Evermore explained Honza is among the lucky ones who caught the fraud early.
“What is going to happen this month, that is particularly terrifying to me, is that those people whose identities have been stolen will receive a 1099-G that they should have to pay taxes on this money that somebody else took out in their name,” said Evermore. “They may not have known their identity was stolen.”
Most people will learn of it when they receive the 1099-G form in the mail. However, in some cases where scammers changed the addresses on file, a person may not learn of the fraud until they apply for a tax refund and it is withheld. For some, this is a scary thought, but Evermore advises those people not to panic.
“These agencies are setting up communication pathways for people to identify that their identity has been stolen, because this is so prevalent,” said Evermore. “They do want to stop the scammers.”
Most people should be able to resolve the tax and identity issues within a few weeks, after reporting it to their state’s unemployment system and other necessary agencies.

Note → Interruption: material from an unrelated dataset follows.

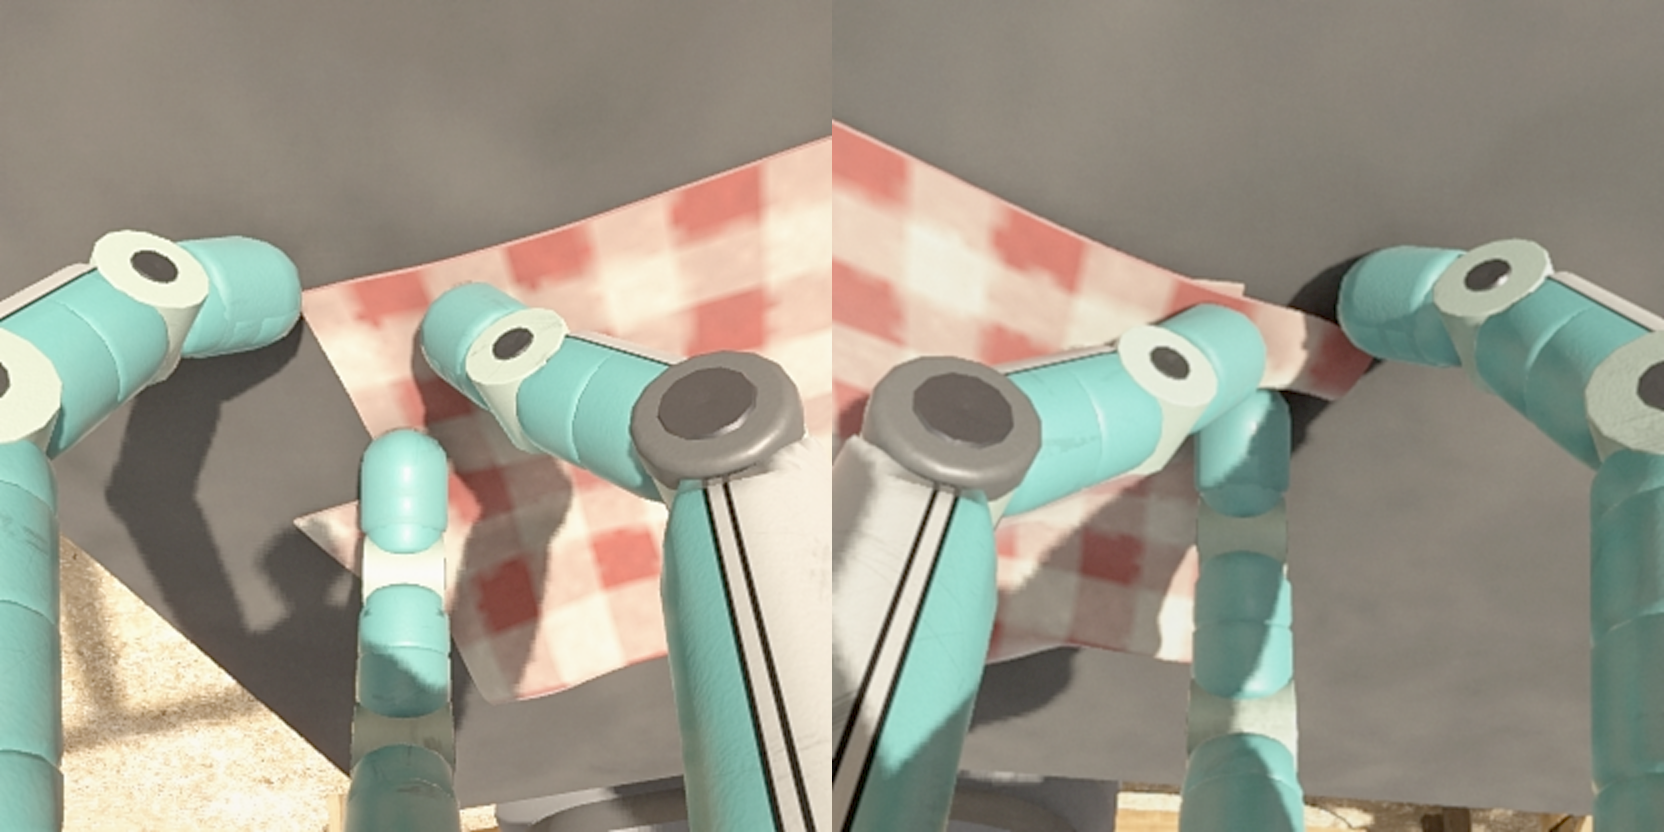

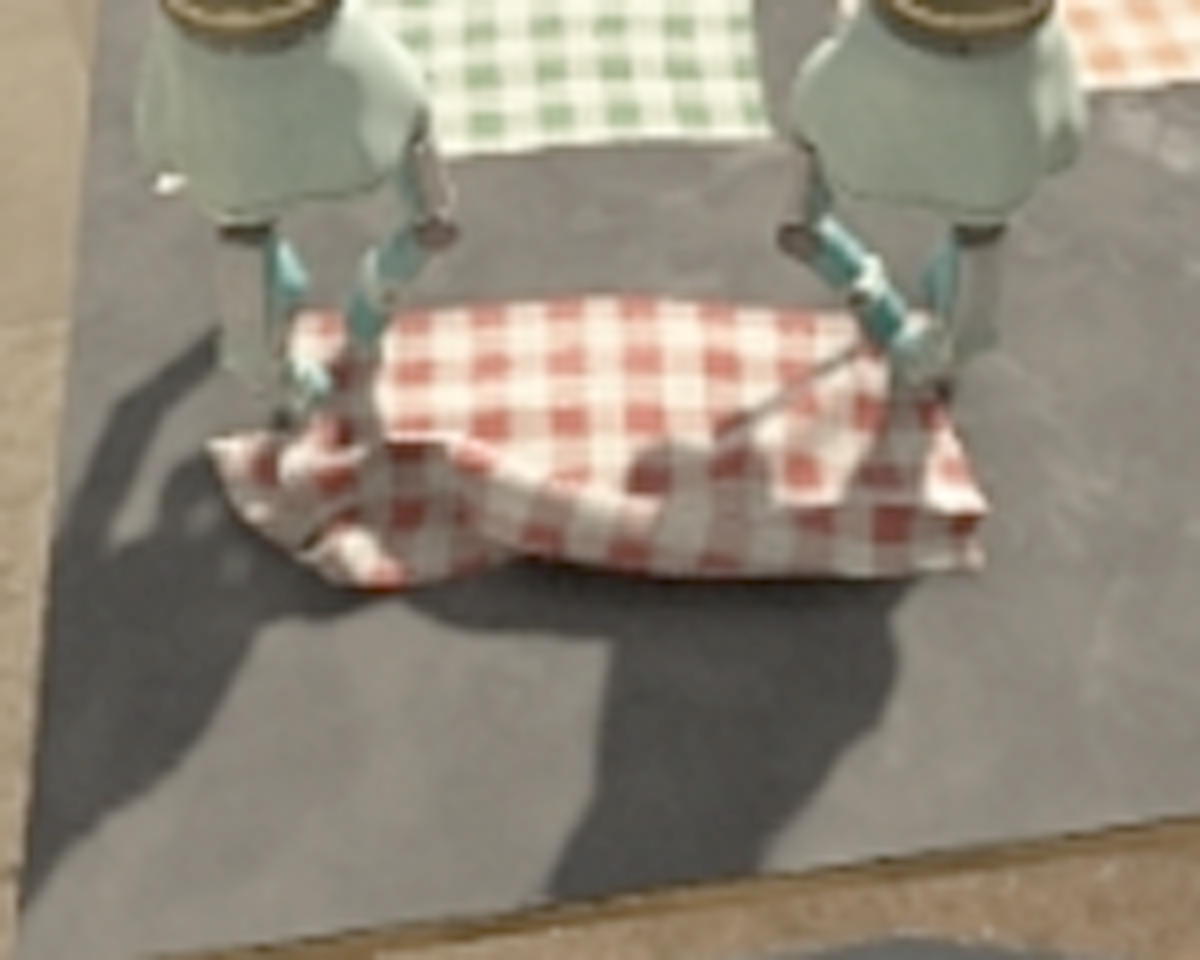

“I am going through what I am going to call a first-world problem, but some other people are going through a lot worse,” Honza explained.
Some, like Honza, worry more about how these scammers are affecting those who actually have lost their jobs.
“In the most recent relief bill, now every single state has to have at least another step of identity verification in order for people to get benefits, and as we know, any hurdle to benefits is going to exclude people,” said Evermore.
At the very least, the requirement is meaning some have to wait longer for benefits they desperately need now to survive.